Воспоминания. Размышления о былом - страница 25



После долгих блужданий, мы решили этот квартирный вопрос очень быстро и просто. Нас, конечно, никто не отважится пустить на ночлег…

Граница

Мы пошли на берег, к морю. Благо, море находилось недалеко, можно сказать, рядом, где-то метров 500–700. На берегу мы обнаружили две перевёрнутые лодки. И довольно большие. Забрались мы под них. И легли, прижавшись друг к другу. У берега моря ночью-то холодно. Какой уж тут сон. Мы довольно долго так лежали. Потом слышим, где-то раздаются голоса, разговоры, и они всё ближе, ближе. Идут с фонариком, освещая всё впереди, по бокам.

Подошли к нашей лодке. Очевидно, ещё не доходя к нам, освещая всё впереди, они увидели что-то тёмное под лодкой, потому что подошли к лодке уверенно. Наклонясь вниз, и светя на нас фонарём, один говорит: «А ну-ка, кто здесь, вылезай!». И из нашего «рая в шалаше» нас выволокли на свет божий, как подозреваемых, вроде диверсантов каких.

Ведь шёл уже четвёртый день войны. А береговая черта Чёрного моря – граница. «Брат попал, и я попал. Оба мы попали». Дело в том, что мне всего 11 лет. А брату уже 16 лет. Это уже взрослый человек, и может быть шпионом или диверсантом. Мы им объясняли, что мы, и кто мы. Что мы провожаем отца. Но разве можно нам поверить сразу? Звонили куда-то, уясняли. Наверное, звонили в военкомат, проверяли. И до утра нас оставили в отделении милиции. А доставил туда нас пограничный наряд, который делал обход и нас обнаружил там, на берегу моря.

Это был маленький эпизод, но уже другой жизни. Та, довоенная пора осталась там, далеко, в прошлом. Хотя прошло всего четыре дня. Пошёл другой отсчёт времени и жизни.

И вот она, пришла к нам в гости, незваная, страшная война. Свалилась на голову внезапно, хотя об этом постоянно говорили, с надеждой, что Бог даст, пронесёт её мимо, и не будет войны. Но она, как видите, нас не миновала. Ещё вчера люди трудились. Только что убрали с полей хлеба.

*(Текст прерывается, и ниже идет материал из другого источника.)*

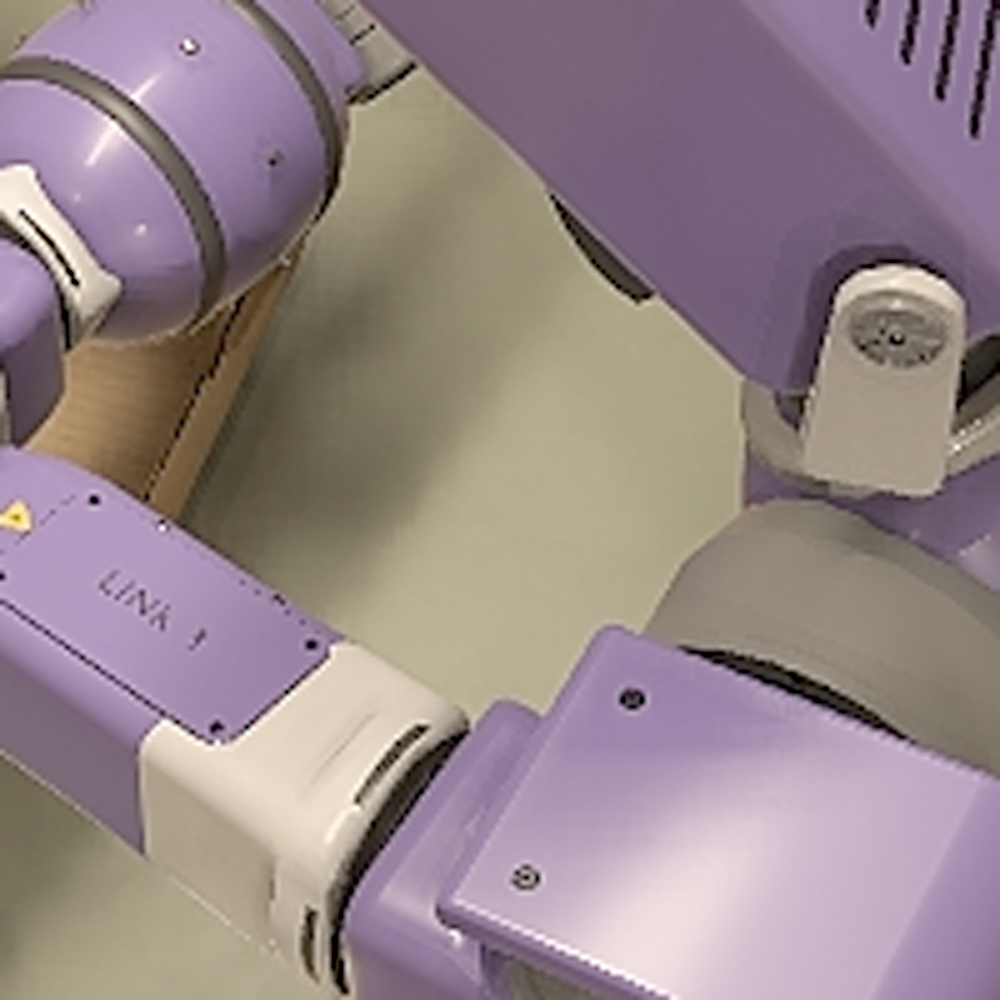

Сколько было возможно, теперь вывозили зерно, началась эвакуация скота. А это значит, что скот угоняли стадами. И гнали куда-то к переправе. А она у нас только одна, в Керчи. Возможно, отправляли и кораблями. Вывозили зерно, а его была уйма только на нашем отделении. А таких отделений в совхозе шесть. Разве можно было всё вывезти? Конечно, нет.

Приезжает к нам директор совхоза Каташук. Ему было приказано всё зерно, которое остаётся, облить керосином и сжечь. А он был человек добрейший. Но он, рискуя своей жизнью, распорядился по-иному. Он отдал приказ своим рабочим: «Берите хлеб, прячьте, зарывайте в землю, куда хотите… Запасайтесь, кто как может. Кто знает сколько будет длиться война»

Ну и люди прятали зерно куда только могли. Копали глубокие ямы, использовали окопы, устилали дно и бока соломой, фанерой и подносили, подвозили зерно, засыпали туда. Прятали десятками тонн. Закапывали в землю то, что только что убирали с полей. Маскировали всё это, чтобы немцы не обнаружили. Но всё это делалось всеми и на виду у всех… Вот в этом и беда. По сути, никто никого не боялся. Все это делали, не скрывая. Говорят, в семье не без урода. Это точно.

Нашёлся один подлец, Иуда. Старичок, который ходил вынюхивал, высматривал всё и мотал на свой цыганский чёрный ус, кто, куда, и сколько закопал зерна.

Старичок этот давно работал в совхозе сторожем-объездчиком. Охранял поля с пшеницей. Никто никогда не интересовался им, кто он и откуда родом. Все думали, что он цыган. Ну цыган и цыган. Какие ещё могут быть вопросы. Говорил он с цыганским акцентом. Женат был на такой же чёрной, как и сам, женщине. Поди, узнай, кто они. Был у них сын, Марко. Моего возраста. Мы вместе с ним гуляли, как и все ребята. Я уверен, что и сын до поры до времени не знал, кто его отец.